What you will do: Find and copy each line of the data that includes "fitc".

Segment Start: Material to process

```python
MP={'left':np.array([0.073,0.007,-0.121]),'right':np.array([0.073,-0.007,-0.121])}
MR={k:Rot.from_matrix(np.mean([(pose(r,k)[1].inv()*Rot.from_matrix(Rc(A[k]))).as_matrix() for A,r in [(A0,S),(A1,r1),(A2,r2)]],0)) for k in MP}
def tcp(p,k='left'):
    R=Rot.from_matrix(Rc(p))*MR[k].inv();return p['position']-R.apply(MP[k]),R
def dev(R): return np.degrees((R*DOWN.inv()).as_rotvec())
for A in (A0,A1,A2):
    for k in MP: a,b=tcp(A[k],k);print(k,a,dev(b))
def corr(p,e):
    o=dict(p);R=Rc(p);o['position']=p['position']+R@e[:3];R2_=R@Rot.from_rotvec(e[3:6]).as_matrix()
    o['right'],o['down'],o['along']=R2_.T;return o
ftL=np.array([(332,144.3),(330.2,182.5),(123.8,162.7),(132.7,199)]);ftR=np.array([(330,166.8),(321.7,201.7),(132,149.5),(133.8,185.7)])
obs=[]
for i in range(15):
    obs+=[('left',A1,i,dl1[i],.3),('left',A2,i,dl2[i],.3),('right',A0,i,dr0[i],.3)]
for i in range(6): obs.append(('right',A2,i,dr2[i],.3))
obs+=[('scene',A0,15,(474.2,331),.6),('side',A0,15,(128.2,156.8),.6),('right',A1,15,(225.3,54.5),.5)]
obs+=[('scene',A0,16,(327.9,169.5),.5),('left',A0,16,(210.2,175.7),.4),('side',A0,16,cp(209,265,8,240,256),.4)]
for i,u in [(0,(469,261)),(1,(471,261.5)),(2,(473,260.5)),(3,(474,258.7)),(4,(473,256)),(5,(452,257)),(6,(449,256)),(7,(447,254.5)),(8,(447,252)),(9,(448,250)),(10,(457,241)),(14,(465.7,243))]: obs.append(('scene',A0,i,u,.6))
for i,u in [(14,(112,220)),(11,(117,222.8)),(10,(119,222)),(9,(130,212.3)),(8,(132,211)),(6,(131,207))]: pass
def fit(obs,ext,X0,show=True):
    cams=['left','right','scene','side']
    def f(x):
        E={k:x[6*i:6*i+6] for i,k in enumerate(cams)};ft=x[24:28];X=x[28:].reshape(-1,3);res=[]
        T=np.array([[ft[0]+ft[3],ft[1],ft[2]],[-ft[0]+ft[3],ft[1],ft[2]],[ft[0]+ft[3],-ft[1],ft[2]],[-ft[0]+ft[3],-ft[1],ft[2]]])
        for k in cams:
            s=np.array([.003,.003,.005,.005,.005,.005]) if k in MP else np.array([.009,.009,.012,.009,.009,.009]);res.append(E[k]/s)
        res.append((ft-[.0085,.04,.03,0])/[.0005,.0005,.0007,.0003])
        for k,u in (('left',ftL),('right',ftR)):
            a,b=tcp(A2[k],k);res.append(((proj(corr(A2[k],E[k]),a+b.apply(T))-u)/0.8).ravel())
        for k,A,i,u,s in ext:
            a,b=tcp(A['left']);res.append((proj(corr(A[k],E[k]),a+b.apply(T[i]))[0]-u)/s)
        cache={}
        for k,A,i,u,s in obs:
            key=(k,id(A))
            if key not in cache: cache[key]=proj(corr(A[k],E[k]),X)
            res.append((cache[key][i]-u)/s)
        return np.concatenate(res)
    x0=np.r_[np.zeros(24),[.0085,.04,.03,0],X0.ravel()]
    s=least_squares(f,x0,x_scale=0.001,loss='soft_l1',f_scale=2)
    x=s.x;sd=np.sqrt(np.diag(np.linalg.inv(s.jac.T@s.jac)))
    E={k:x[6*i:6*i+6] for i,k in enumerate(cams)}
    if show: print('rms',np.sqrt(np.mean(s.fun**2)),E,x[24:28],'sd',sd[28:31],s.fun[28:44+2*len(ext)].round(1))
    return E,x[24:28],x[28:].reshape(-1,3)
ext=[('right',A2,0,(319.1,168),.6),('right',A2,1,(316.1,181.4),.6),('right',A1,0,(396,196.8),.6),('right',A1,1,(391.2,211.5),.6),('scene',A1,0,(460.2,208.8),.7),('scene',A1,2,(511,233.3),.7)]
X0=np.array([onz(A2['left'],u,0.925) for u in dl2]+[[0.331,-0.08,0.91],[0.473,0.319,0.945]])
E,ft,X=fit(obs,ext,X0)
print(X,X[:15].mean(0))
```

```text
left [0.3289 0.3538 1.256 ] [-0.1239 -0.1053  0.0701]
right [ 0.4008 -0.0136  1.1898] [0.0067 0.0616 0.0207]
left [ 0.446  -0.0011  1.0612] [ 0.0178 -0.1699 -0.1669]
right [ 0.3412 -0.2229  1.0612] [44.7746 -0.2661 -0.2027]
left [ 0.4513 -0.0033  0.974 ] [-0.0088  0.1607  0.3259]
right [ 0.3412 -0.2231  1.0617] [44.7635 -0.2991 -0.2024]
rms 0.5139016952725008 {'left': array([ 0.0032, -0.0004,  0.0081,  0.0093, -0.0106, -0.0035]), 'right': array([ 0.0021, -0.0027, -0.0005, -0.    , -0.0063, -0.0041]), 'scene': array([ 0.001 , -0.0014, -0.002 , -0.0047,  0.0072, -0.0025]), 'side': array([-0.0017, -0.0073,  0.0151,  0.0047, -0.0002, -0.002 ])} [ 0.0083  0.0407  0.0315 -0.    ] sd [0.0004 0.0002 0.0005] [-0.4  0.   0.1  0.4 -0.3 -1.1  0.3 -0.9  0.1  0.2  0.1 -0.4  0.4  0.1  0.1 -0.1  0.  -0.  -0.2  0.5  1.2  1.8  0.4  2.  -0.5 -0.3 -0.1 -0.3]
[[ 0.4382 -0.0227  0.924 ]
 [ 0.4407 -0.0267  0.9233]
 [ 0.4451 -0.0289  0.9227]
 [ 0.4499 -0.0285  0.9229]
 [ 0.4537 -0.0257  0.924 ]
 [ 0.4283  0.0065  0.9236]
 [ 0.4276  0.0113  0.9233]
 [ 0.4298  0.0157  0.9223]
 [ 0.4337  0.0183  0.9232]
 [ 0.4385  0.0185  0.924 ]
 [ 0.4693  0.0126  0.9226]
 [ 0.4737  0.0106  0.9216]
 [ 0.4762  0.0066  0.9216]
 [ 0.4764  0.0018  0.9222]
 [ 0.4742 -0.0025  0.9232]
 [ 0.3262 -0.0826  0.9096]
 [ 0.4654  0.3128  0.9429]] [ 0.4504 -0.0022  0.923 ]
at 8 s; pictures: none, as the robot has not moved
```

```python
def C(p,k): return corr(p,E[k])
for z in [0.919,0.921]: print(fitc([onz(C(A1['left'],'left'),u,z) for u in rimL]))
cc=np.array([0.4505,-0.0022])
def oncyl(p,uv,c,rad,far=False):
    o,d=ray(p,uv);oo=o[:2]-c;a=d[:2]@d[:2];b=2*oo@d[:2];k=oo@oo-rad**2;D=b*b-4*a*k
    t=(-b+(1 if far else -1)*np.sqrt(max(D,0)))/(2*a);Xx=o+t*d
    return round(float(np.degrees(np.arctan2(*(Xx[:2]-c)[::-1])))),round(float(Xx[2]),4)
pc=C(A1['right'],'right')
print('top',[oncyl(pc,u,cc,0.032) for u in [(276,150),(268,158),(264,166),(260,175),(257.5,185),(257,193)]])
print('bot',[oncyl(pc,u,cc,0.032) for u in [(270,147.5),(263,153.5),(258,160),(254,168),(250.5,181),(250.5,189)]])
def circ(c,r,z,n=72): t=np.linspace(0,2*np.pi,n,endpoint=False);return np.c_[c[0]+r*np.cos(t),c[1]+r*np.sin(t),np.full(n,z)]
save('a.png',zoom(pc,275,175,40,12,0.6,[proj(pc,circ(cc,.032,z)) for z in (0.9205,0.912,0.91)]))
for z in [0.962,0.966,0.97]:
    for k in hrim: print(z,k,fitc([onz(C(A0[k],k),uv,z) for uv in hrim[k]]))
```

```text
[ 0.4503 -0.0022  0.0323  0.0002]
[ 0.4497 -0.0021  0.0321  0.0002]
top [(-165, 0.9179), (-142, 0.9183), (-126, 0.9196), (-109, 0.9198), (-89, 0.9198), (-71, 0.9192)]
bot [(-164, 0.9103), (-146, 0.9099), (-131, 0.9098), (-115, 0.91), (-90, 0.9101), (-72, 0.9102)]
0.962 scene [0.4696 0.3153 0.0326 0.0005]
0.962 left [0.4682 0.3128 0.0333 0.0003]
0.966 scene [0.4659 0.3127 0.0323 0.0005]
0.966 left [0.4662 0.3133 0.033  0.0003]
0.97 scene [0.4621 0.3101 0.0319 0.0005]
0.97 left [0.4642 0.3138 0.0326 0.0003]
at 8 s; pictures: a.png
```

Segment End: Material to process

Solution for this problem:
for z in [0.919,0.921]: print(fitc([onz(C(A1['left'],'left'),u,z) for u in rimL]))
    for k in hrim: print(z,k,fitc([onz(C(A0[k],k),uv,z) for uv in hrim[k]]))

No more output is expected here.